Key Laboratory of Water and Sediment Sciences of Ministry of Education / State Key Laboratory of Water Environment Simulation, School of Environment, Beijing Normal University, Beijing, 100875, China.
Shenzhen Engineering Research Laboratory for Sludge and Food Waste Treatment and Resource Recovery, Tsinghua Shenzhen International Graduate School, Tsinghua University, Shenzhen, 518055, China; Environmental Engineering Research Centre, Department of Civil Engineering, The University of Hong Kong, Pokfulam, Hong Kong, China.

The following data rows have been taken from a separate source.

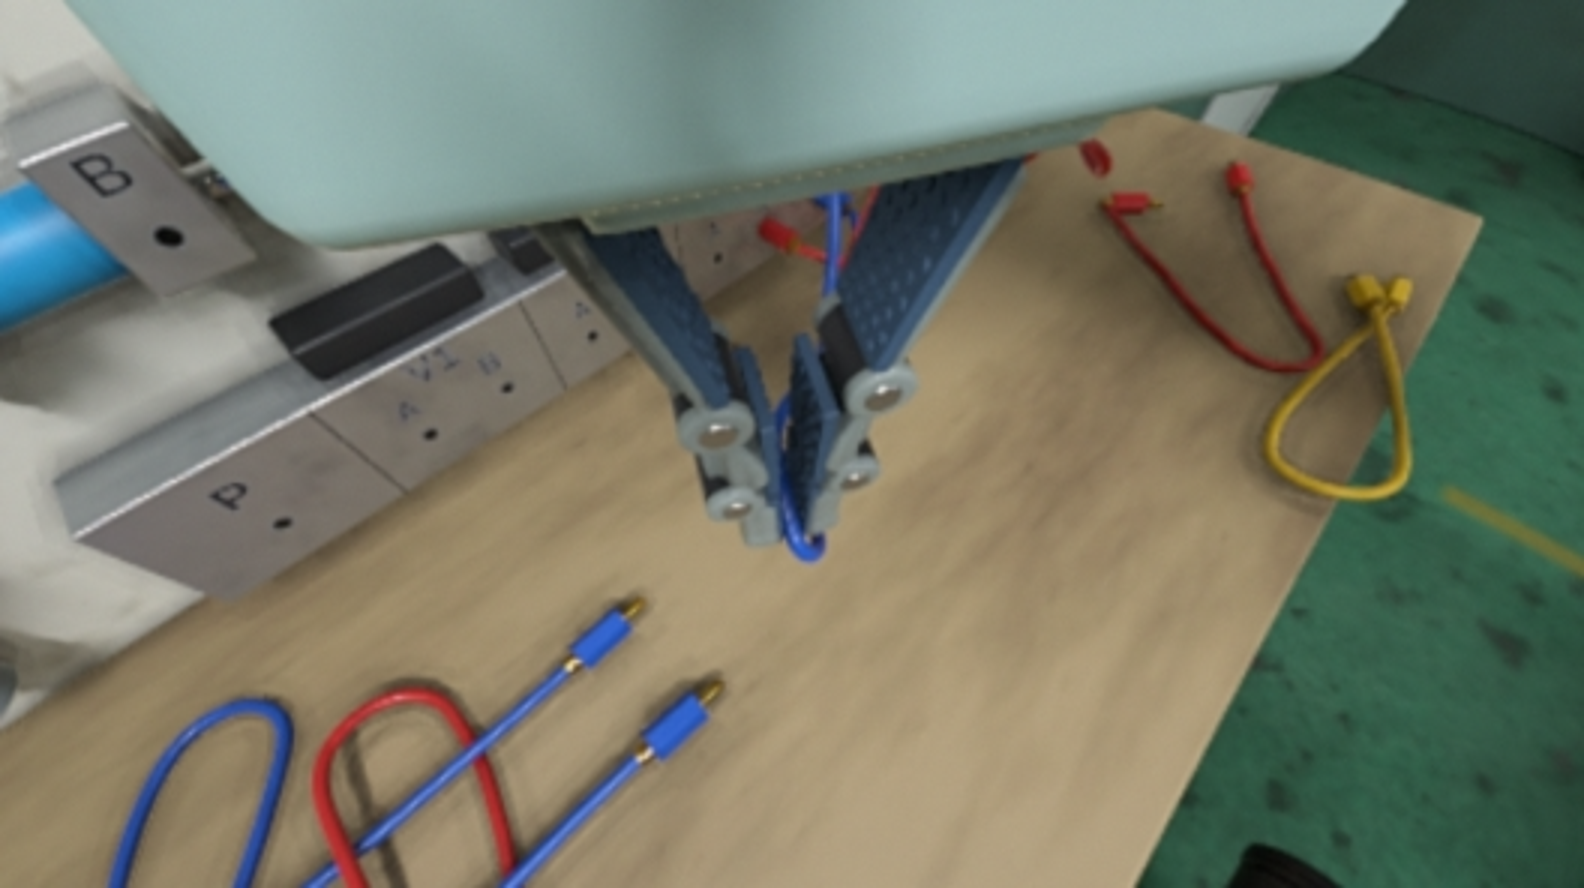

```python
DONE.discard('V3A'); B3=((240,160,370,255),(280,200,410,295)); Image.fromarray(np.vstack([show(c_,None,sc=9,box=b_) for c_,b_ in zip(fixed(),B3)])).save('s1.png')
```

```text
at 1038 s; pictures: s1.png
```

Environ Res. 2024 Dec 1;262(Pt 1):119856. doi: 10.1016/j.envres.2024.119856. Epub 2024 Aug 27.
Artificial biomanufacturing has been developed as a promising biotechnology for water pollution control. Effective bioimmobilization techniques are limited in application because of low productivity and the difficulty in achieving both mechanical strength and biocompatibility. Bioprinting technology, using biomaterials as bioink to enable the rapid on-demand production of bioactive structures, opens a new path for bioimmobilization. In this study, mimicking extracellular polysaccharide and protein of aerobic granular sludge (AGS), sodium alginate (SA) and silk fibroin methacryloyl (SilMA) were developed as the dual-component bioink with a suitable viscosity for bioprinting hydrogel. Interpenetrating network (IPN) hydrogel beads were manufactured using 1.5% (w/v) SA combined with 20% (w/v) SilMA through physical and covalent crosslinking, which exhibited excellent structural stability and bioactivity. The addition of SilMA provided a solution to the poor mechanical stability of SA-Ca hydrogels limited by Ca-Na ionic exchange. The unique structure of SilMA contributed to the reduction of hydrogel swelling as well as the prevention of SA loss. IPN hydrogels showed a swelling rate of less than 20% compared to the high swelling rate of more than 60% for SA hydrogels. On the other hand, SA controlled the hardening induced by excessive self-assembly of SilMA and improved mass transport in SilMA hydrogels. Compared to IPN hydrogels, SilMA hydrogels experienced a 15% volumetric shrinkage and exhibited a low water content of 92%. Sonication pretreatment of the dual-component bioink not only increased the intermolecular chain entanglement to form IPN, but also led to β-sheet content in SiMA reaching 46%-48%, which resulted in the formation of stable IPN hydrogels dominated entirely by physical crosslinking. Satisfactory proliferation and viability were achieved for the encapsulated bacteria in IPN hydrogels (μ 1.49-2.18 d). Further, the IPN biohydrogels could maintain structural stability as well as achieve pollutant removal for treating synthetic wastewater with high Na concentration of 300 mg/L. The novel SA/SilMA hydrogel bioprinting strategy established in this study offers a new direction for bioimmobilization in water pollution control and other environmental applications.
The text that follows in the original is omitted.